How taking the 'perma' out of permafrost could accelerate global warming

As permafrost thaws, it changes the composition of vegetation in the Arctic. This could accelerate global warming, say scientists

Government of Northwest Territories/AP Photo
This July 24, 1996 photo released by the Government of Northwest Territories shows the Canadian Arctic community of Tuktoyaktuk in the Northwest Territories, Canada. Seas rising from global warming and land sinking as permafrost thaws are threatening the Canadian Arctic community. A beach barrier of small boulders has slowed the erosion of the peninsula, upper left. Geologists believe the protective Tuktoyaktuk Island, upper right, will erode away in 30-40 years, exposing the hamlet more to Arctic Ocean waves.

The layer just below the Earth's surface is teeming with microbes capable of altering composition of the atmosphere. 

Whether they do so or not all depends on the availability of organic matter in the soil, which in turn depends on whether that soil is frozen or not.

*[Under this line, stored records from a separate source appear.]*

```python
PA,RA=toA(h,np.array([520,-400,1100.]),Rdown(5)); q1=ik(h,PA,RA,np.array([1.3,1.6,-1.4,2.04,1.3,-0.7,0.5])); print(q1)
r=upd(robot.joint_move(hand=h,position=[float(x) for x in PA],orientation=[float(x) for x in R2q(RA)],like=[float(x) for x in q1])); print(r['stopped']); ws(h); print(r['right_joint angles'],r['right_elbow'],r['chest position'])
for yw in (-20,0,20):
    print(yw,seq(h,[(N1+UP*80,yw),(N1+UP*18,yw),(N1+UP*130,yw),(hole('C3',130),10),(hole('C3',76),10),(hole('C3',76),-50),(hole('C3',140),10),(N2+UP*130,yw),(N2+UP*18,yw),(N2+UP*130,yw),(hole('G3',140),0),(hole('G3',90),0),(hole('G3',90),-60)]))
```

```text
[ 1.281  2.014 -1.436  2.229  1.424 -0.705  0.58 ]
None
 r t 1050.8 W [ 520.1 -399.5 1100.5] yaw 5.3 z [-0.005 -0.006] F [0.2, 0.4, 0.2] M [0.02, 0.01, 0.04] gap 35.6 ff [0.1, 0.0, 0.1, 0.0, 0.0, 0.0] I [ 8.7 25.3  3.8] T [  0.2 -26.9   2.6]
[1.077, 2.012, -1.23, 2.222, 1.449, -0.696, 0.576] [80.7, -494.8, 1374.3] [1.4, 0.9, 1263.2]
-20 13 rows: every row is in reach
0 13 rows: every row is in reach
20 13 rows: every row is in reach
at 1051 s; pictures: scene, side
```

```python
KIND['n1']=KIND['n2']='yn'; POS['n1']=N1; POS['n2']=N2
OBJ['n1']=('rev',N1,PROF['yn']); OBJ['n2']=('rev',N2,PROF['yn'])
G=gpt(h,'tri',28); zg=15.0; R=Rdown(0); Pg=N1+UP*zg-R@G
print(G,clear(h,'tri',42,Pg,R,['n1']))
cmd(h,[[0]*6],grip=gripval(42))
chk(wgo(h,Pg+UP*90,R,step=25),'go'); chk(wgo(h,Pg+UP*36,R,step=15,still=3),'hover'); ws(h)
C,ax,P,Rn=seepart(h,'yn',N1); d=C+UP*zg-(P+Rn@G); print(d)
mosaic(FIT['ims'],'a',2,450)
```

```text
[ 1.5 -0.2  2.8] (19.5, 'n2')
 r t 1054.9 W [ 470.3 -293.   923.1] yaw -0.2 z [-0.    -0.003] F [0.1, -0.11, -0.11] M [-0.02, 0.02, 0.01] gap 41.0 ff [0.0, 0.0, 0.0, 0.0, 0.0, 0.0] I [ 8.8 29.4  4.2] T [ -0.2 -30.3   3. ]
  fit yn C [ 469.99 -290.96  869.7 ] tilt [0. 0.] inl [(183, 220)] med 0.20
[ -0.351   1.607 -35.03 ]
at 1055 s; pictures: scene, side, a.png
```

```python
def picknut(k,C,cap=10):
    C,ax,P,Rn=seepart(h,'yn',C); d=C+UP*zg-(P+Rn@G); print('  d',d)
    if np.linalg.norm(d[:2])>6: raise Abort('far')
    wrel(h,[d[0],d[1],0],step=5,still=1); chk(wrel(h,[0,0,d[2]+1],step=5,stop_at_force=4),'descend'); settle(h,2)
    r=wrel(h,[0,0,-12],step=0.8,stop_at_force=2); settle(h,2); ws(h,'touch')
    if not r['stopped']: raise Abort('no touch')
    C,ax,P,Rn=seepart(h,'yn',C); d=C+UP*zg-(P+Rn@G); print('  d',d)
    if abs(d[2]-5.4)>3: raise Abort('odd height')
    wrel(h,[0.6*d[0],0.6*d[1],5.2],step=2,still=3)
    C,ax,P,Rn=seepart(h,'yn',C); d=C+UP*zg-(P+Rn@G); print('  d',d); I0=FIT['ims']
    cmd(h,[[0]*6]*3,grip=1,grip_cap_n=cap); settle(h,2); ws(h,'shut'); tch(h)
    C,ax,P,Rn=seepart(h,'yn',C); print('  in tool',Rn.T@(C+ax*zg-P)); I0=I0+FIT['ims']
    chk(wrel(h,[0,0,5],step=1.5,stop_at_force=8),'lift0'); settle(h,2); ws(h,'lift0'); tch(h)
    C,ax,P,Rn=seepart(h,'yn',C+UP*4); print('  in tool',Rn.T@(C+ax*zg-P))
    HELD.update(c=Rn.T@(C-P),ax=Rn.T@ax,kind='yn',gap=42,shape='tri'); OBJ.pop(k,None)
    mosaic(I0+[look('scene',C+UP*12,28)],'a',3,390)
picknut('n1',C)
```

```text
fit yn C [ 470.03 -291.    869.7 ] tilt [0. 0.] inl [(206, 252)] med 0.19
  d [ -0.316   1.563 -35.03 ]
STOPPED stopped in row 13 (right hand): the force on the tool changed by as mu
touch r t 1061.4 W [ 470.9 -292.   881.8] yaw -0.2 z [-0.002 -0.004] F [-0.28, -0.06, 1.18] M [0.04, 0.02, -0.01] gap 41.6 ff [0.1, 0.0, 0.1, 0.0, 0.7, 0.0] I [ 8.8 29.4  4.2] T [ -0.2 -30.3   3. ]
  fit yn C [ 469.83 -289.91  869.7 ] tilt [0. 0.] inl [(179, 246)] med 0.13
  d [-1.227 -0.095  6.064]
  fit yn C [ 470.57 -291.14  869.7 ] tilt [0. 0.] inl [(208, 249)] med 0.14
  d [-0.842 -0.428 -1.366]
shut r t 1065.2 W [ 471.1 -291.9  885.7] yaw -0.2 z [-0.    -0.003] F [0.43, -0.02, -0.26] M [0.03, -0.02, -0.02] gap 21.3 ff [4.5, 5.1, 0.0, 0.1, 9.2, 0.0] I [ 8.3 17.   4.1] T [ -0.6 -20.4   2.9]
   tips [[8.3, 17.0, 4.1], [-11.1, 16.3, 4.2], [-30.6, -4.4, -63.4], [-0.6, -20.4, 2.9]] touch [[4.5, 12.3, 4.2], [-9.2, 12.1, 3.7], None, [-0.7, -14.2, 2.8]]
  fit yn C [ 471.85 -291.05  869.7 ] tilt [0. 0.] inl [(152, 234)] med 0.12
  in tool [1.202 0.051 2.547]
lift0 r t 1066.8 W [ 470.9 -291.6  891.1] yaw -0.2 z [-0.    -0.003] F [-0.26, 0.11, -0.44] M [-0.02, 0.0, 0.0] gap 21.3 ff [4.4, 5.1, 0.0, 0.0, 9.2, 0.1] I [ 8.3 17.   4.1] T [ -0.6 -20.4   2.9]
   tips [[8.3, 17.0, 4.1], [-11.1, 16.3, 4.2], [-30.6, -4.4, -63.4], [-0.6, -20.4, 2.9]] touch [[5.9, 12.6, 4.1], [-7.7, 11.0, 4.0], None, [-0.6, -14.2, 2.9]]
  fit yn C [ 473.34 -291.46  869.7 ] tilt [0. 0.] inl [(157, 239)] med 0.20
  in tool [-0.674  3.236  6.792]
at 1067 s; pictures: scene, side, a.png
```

In the Arctic, where, thanks to global warming, permafrost is failing to live up to its name, more organic material is becoming available, and this could spell even more global warming. 

Using a permafrost sample from the region, an international group of researchers studied the changes in the composition of organic matter within the soil that alters the ratio between methane and carbon dioxide produced by anaerobic microbes present within the subsurface, eventually boosting the concentration of greenhouse gases within the atmosphere. The study appeared in a paper titled "Changes in peat chemistry associated with permafrost thaw increase greenhouse gas production," published in the journal Proceedings of the National Academy of Sciences.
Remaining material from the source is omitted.